An old clip from the Discovery Channel show “MythBusters” demonstrating how a deep-sea explorer could implode in a depressurized diving suit has gone viral after the Titanic sub disaster.
The 2009 clip has racked up more than three quarters of a million views after being posted Thursday, when it was discovered that the five passengers aboard a Titanic wreckage-bound submersible had imploded.
In a science experiment for the show, a human-shaped model was created from parts of pigs, including skin, muscles, and fat.
It was then sunk about 300 feet underwater — where pressure is roughly nine times greater than at sea level — and its diving suit was depressurized.
Over a gruesome roughly 30 seconds, the rapid change in air pressure forced the meaty contents of the fake diver into the helmet as the suit collapsed in on itself.
In reality, the reenactment has very little in common with the last moments of the doomed Titan sub passengers, who authorities have said were instantaneously killed at much greater depths and under extremely higher pressure.
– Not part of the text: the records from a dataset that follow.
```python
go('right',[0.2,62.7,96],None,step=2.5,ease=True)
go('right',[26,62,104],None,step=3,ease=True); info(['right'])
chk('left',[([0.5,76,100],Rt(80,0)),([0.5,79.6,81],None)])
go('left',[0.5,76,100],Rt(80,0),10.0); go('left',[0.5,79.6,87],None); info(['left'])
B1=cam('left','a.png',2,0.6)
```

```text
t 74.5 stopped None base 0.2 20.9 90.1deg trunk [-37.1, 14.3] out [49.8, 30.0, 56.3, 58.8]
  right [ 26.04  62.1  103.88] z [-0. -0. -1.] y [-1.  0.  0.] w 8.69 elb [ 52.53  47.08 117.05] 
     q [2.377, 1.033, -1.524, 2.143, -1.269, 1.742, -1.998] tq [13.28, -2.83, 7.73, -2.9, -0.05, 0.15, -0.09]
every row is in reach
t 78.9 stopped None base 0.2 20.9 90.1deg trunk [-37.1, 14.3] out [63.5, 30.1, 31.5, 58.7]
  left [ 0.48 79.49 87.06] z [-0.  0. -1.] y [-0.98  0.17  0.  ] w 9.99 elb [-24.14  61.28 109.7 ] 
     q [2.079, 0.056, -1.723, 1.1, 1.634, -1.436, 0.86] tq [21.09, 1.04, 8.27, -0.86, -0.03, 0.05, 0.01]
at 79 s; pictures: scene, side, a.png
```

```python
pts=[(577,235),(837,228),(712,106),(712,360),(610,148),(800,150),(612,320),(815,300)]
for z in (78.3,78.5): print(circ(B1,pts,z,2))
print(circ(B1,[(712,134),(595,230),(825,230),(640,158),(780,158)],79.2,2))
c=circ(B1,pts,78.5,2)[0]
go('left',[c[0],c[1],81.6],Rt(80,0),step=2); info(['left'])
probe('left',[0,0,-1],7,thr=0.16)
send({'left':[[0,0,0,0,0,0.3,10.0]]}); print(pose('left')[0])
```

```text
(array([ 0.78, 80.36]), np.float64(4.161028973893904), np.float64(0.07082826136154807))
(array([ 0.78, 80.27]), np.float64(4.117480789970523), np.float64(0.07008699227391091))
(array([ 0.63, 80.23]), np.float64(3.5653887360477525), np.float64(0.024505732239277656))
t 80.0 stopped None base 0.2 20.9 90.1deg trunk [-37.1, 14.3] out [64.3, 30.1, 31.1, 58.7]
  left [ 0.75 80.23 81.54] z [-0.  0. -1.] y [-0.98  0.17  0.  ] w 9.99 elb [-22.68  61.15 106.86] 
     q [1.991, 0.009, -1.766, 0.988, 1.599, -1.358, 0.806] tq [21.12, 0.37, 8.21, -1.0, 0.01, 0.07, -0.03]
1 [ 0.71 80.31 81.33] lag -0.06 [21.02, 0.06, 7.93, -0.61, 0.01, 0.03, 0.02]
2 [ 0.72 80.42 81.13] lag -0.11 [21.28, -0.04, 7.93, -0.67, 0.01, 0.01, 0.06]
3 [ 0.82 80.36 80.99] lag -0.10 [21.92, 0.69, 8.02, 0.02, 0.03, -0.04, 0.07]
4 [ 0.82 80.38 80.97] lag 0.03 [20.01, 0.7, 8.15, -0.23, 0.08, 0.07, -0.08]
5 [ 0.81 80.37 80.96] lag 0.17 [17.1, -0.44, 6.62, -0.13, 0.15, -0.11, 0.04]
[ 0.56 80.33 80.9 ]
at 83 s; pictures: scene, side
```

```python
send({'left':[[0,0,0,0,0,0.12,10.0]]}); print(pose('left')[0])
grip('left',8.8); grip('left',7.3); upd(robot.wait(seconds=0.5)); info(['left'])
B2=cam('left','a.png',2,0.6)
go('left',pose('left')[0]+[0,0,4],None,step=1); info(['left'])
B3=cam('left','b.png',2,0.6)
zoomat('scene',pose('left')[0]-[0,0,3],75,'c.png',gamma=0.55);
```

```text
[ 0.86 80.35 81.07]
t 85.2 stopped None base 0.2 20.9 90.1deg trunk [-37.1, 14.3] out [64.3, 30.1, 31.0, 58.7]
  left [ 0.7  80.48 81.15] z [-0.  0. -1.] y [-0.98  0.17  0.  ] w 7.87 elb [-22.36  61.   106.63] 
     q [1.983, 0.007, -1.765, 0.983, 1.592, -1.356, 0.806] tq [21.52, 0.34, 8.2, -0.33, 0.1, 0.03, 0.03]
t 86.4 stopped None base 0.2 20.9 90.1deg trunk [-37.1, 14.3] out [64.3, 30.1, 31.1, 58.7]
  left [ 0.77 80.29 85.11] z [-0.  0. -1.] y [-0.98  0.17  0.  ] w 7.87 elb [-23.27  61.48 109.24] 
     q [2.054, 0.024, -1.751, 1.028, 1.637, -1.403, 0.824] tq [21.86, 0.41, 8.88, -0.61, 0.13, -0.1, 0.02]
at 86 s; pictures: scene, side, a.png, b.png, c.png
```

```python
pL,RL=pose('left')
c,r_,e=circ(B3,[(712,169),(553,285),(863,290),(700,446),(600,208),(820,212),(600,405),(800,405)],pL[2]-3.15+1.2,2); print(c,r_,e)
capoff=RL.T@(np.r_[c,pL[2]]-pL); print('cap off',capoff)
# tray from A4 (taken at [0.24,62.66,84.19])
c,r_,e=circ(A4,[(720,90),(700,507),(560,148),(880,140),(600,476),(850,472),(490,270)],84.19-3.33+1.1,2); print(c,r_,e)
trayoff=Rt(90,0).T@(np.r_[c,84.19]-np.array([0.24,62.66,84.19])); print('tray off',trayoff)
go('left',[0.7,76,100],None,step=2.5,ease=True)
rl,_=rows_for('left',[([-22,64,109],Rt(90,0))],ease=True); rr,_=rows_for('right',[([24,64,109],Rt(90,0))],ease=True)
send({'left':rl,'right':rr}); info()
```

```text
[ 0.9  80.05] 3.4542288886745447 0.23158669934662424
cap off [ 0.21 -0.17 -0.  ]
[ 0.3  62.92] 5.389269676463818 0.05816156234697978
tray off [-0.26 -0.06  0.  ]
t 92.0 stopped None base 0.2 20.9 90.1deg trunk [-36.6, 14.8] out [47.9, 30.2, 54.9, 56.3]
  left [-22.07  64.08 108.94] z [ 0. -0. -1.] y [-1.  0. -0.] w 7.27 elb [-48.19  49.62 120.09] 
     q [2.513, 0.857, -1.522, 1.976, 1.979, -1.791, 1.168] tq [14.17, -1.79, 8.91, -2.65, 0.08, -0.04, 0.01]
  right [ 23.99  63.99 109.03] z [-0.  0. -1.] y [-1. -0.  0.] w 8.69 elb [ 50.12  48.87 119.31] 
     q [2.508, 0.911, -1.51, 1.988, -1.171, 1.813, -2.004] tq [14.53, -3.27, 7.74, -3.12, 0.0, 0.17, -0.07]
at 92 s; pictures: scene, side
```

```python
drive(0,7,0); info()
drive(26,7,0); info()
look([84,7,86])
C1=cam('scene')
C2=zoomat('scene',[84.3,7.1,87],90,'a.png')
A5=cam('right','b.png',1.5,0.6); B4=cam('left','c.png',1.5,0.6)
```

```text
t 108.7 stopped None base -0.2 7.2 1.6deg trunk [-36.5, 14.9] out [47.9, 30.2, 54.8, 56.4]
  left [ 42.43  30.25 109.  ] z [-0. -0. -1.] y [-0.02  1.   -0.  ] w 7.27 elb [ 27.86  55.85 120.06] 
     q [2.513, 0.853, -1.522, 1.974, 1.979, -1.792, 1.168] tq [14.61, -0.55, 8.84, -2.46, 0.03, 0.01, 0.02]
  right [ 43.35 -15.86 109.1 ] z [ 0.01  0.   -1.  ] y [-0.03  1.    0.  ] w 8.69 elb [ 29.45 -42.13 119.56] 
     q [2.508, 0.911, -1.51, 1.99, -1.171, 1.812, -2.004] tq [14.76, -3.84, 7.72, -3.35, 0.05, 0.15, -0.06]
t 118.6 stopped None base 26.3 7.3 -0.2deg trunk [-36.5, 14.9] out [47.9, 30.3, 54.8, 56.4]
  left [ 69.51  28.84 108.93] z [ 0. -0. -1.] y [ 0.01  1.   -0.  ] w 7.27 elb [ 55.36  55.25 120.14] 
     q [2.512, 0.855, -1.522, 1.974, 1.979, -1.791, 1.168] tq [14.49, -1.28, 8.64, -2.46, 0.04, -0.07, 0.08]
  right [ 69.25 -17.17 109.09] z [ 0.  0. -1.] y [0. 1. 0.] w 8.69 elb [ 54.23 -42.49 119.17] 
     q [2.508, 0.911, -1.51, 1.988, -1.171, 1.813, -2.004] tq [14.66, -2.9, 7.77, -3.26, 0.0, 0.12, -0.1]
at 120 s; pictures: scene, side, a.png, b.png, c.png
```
I keep hearing reporters ask about bodies, well.This is the effect on a “a human shaped dummy made of pig parts w/ bones muscle fat skin & mid section of guts.” at 135psi in comparison, the depths of the titanic would be around an implosion at 5,600-6,000psi.Thanks mythbusters? pic.twitter.com/fndcfZQWbH
— ChudsOfTikTok (@ChudsOfTikTok) June 22, 2023
The Titan submersible is believed to have imploded near the 12,500-foot-deep ocean floor where the ruins of the 1912 shipwreck lay.
Pressure levels at that depth would be up to 400 times greater than normal, according to the National Oceanic and Atmospheric Administration, meaning the five men aboard would have imploded in a fraction of a second.
Investigators are still looking into what caused the OceanGate sub to implode, instantly killing Hamish Harding, 58, Shanzada Dawood, 48, and his son Sulaiman, 19, Paul-Henri Nargeolet, 77 and company CEO Stockton Rush, 61.
Authorities had said there would not be a recovery mission, as the “catastrophic explosion” would have obliterated any human remains.
At least some of the victims had paid Rush $250,000 a pop for the opportunity to see the famous shipwreck up close, even after former company employees had raised “quality control and safety” concerns before the doomed voyage, which had made two prior successful trips to the Titanic remains.